Я не слушал, Власов умеет говорить правильно и очень нудно, я с неприятным чувством вспомнил недавно показанные архивы теледебатов, что были впервые устроены между кандидатами на пост президента Соединенных Штатов Ричарда Никсона и Джона Кеннеди. Телевизоры в ту эпоху даже в Америке были не у всех, многие все еще слушали по радио, и вот все, кто слушал, поняли, что Никсон говорит умнее, ярче, речи его можно назвать речами дальновидного политического деятеля, в то время как Кеннеди говорит как неопытный мальчишка, излишне самоуверенный, недостаточно умный и поверхностный. Однако большинство уже были с телевизорами и увидели, что Никсон перед объективом скован, потеет, часто вытирает лицо платком, в камеру смотрит как-то испуганно, в то время как Кеннеди – орел, смотрит с улыбкой, в кресле развалился по-хозяйски, отвечает уверенно… и неважно, что он там говорит, кто этих политиков слушает! – но голос звучит красиво, мужественно, а сам Кеннеди часто улыбается в экран, к такому сразу чувствуешь расположение…

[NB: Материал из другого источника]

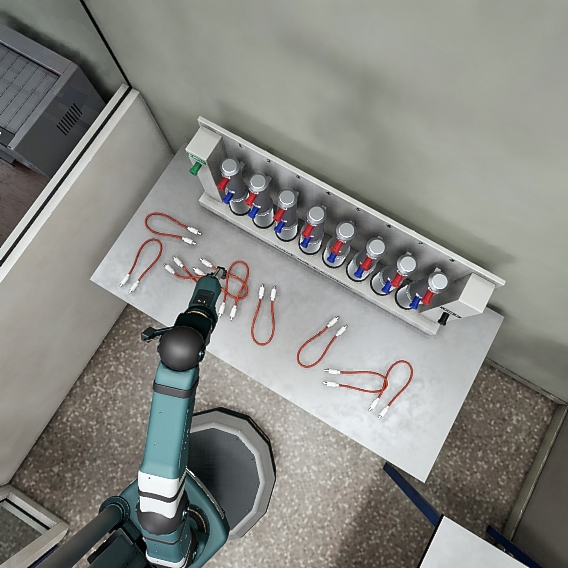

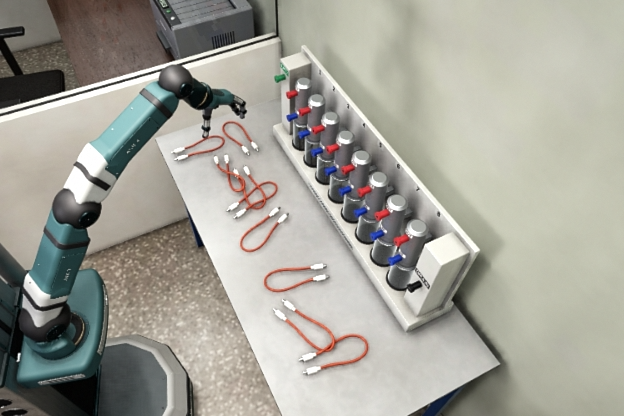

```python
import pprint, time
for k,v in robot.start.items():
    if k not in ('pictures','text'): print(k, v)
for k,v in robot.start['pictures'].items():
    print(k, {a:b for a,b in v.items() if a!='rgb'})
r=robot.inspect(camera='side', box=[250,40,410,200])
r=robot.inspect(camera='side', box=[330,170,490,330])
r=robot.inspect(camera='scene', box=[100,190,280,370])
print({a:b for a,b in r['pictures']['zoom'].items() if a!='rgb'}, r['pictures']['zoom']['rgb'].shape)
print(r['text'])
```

С предсказаниями результатов потому и случился казус: все социологи, кто слушал, предсказали победу Никсона, в то время как смотревшие – Кеннеди. С той поры и начали уделять особое внимание имиджу, будь это президент, кандидат или соискатель на какую-то должность. Особенно если планируешь выставить свою кандидатуру на избираемый пост. Народ не слушает речи: все звучат красиво, но все брешут, каждый избиратель предпочитает кандидатов увидеть, почему-то кажется, что так с одного взгляда сразу поймем человека и решим безошибочно, кто сволочь, а кто сволочь поменьше.

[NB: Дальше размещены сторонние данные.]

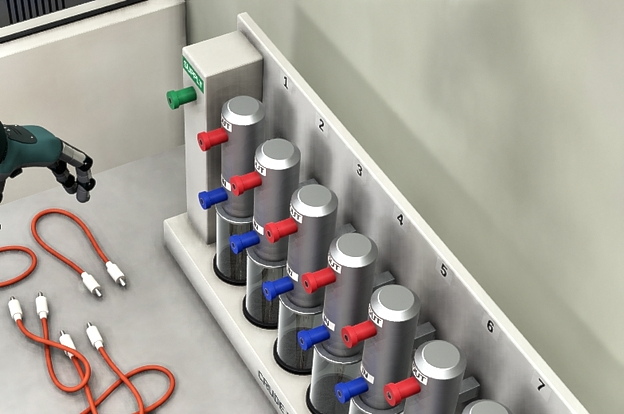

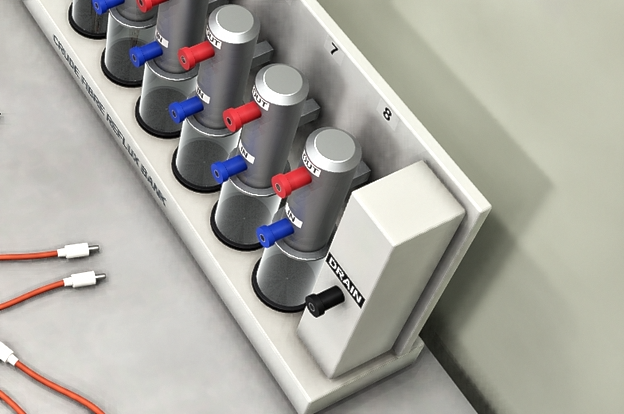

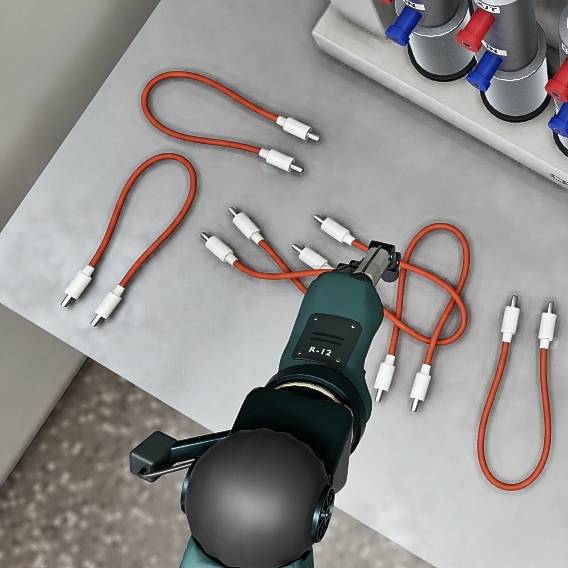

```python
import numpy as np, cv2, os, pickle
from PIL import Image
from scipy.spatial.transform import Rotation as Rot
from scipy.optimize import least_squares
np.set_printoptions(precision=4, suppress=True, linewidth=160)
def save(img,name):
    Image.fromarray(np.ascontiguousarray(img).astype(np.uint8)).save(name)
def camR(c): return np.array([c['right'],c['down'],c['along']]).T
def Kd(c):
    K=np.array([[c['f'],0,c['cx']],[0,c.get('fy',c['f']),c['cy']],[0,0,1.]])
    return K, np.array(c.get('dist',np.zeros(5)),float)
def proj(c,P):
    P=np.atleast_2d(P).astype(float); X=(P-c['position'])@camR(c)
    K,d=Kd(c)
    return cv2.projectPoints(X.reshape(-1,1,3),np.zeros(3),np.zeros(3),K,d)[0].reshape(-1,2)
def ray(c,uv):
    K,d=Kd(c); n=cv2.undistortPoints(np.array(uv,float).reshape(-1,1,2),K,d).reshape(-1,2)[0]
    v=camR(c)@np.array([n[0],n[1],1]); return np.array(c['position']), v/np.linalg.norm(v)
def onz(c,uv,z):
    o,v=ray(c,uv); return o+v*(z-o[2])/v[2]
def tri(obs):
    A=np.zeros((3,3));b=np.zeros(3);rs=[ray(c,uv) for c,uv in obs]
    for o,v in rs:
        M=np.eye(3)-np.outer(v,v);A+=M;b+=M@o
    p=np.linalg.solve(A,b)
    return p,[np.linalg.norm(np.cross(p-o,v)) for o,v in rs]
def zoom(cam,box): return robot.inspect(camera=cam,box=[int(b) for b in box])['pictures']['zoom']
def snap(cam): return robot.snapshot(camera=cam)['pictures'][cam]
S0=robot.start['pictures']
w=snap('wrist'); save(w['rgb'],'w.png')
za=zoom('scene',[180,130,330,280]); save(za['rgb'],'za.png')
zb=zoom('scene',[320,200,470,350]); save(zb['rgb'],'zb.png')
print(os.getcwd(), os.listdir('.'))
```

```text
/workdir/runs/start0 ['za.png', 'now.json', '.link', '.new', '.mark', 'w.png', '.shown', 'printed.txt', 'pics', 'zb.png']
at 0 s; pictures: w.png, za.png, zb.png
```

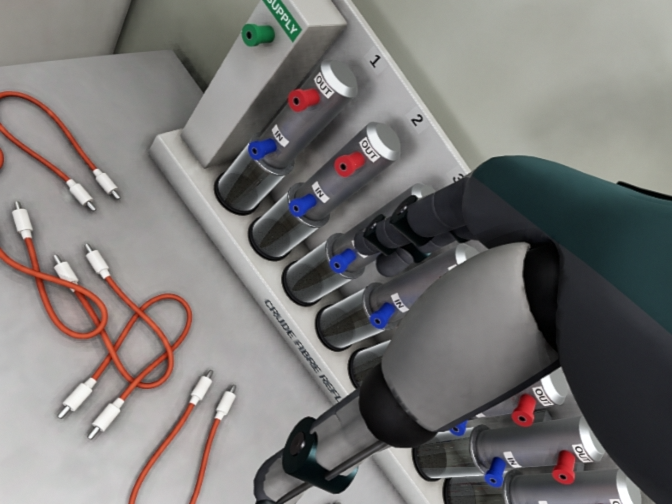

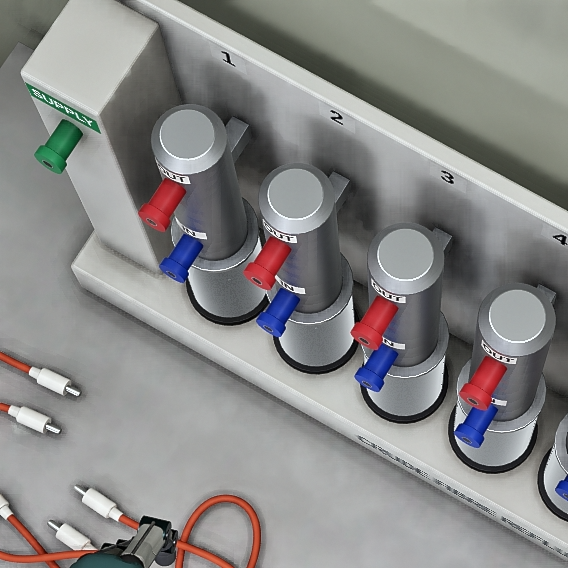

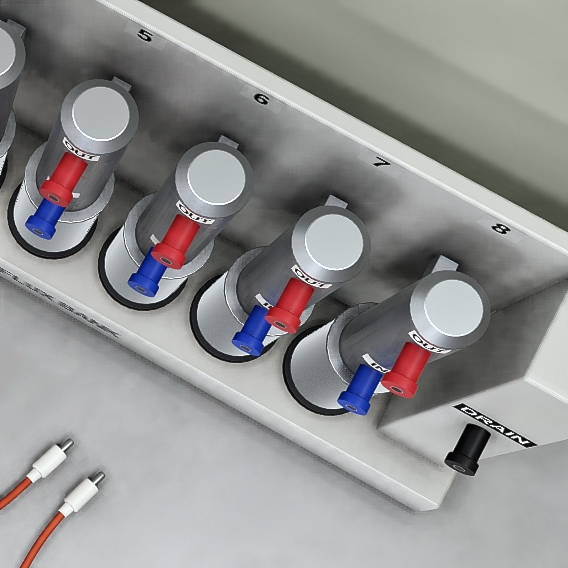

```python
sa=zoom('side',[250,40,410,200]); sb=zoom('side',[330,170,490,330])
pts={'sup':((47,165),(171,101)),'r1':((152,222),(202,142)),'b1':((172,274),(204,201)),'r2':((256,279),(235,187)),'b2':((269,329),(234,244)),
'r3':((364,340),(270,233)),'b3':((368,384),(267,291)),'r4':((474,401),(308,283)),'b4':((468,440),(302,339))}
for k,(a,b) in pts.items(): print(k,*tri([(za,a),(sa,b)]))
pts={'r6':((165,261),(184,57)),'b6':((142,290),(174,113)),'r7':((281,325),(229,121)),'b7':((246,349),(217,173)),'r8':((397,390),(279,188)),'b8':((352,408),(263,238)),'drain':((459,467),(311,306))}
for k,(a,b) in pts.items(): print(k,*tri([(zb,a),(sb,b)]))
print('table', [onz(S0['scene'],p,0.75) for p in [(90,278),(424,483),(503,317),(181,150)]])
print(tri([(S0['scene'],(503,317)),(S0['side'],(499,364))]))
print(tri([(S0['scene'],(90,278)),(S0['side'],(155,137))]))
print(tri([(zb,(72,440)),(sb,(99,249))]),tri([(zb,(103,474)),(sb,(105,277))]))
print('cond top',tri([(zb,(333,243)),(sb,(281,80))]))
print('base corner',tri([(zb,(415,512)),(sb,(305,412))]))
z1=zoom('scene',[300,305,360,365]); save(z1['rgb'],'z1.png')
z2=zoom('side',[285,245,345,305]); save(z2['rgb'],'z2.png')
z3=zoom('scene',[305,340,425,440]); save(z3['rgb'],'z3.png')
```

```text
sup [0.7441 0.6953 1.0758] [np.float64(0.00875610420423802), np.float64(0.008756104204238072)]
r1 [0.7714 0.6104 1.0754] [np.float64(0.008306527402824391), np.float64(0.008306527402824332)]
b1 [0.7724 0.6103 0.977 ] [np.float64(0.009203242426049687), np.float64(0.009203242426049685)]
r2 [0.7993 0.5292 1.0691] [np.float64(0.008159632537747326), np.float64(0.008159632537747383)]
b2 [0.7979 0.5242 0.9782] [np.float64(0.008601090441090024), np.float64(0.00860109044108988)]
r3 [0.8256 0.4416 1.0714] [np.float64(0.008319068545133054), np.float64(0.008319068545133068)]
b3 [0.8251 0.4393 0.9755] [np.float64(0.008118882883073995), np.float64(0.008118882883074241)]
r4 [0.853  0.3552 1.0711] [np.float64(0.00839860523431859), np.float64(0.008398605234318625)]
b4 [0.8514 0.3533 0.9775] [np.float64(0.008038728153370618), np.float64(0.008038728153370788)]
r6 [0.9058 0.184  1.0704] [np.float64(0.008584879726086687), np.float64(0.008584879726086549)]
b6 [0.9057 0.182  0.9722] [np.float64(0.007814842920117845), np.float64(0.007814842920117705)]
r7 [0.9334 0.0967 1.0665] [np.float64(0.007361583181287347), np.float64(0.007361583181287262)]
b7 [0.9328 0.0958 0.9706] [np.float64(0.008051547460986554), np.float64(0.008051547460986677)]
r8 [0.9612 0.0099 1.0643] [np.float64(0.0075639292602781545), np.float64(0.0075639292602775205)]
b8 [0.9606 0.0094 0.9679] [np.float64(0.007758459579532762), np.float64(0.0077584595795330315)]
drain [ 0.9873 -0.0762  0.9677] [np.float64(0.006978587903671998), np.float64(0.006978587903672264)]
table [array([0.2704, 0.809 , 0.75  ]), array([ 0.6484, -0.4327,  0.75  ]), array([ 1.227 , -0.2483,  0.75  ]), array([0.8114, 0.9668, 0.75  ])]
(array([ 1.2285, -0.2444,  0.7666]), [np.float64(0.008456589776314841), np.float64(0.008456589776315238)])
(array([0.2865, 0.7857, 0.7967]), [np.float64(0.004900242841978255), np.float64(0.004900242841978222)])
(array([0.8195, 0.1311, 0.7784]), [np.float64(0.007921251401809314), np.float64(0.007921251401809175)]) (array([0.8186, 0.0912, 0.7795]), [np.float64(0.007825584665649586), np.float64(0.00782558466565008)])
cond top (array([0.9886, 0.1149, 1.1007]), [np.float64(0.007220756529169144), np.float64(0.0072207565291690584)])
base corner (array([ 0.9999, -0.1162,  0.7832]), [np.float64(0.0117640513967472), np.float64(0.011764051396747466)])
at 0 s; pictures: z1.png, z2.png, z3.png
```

Не знают, наивные, плохо в школе учились, что еще в дочеловеческом мире возникла мимикрия, когда безобидные мушки умело прикидываются грозными осами. Люди сумели создать целую науку, как с помощью имиджа таких вот ядовитых пчел замаскировать под трудолюбивых пчелок, которые только и думают, как неустанно носить мед для своего народа, для ненаглядных избирателей!

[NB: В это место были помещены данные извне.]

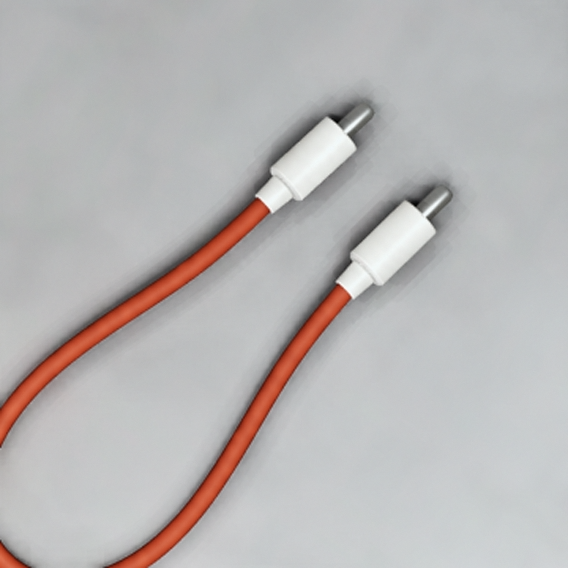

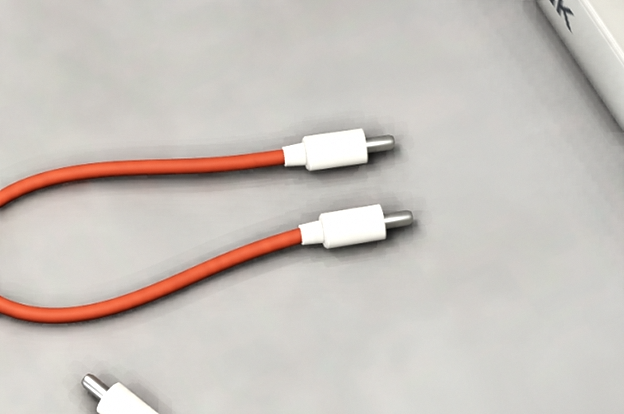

Служба охраны категорически противилась, чтобы я выступил на митинге прямо на площади. Одно дело – в здании, неважно каком, можно проверить входящих, пропустить через металлодетекторы, подозрительных взять под особую опеку, а то и вовсе не пустить, пошла она на хрен, эта демократия с ее свободами личности, не фиг выглядеть подозрительными личностями и кавказцами, другое – на площади, когда в толпе десятки тысяч человек, когда так легко выстрелить по неподвижной цели.

Я возразил:

– Прошли те времена, когда наши могли вот так жертвовать собой!

– А если шахиды?

– Тех по мордам узнают, – сказал я, но сам ощутил, что прозвучало не очень убедительно. – Ладно, быть убитым – профессиональный риск всех президентов. К тому же движение за вхождение в Америку приняло такой размах, что уже не остановить. Буду я президентом или нет, но Россия на этот раз и запряглась на диво быстро, теперь попрет и без меня.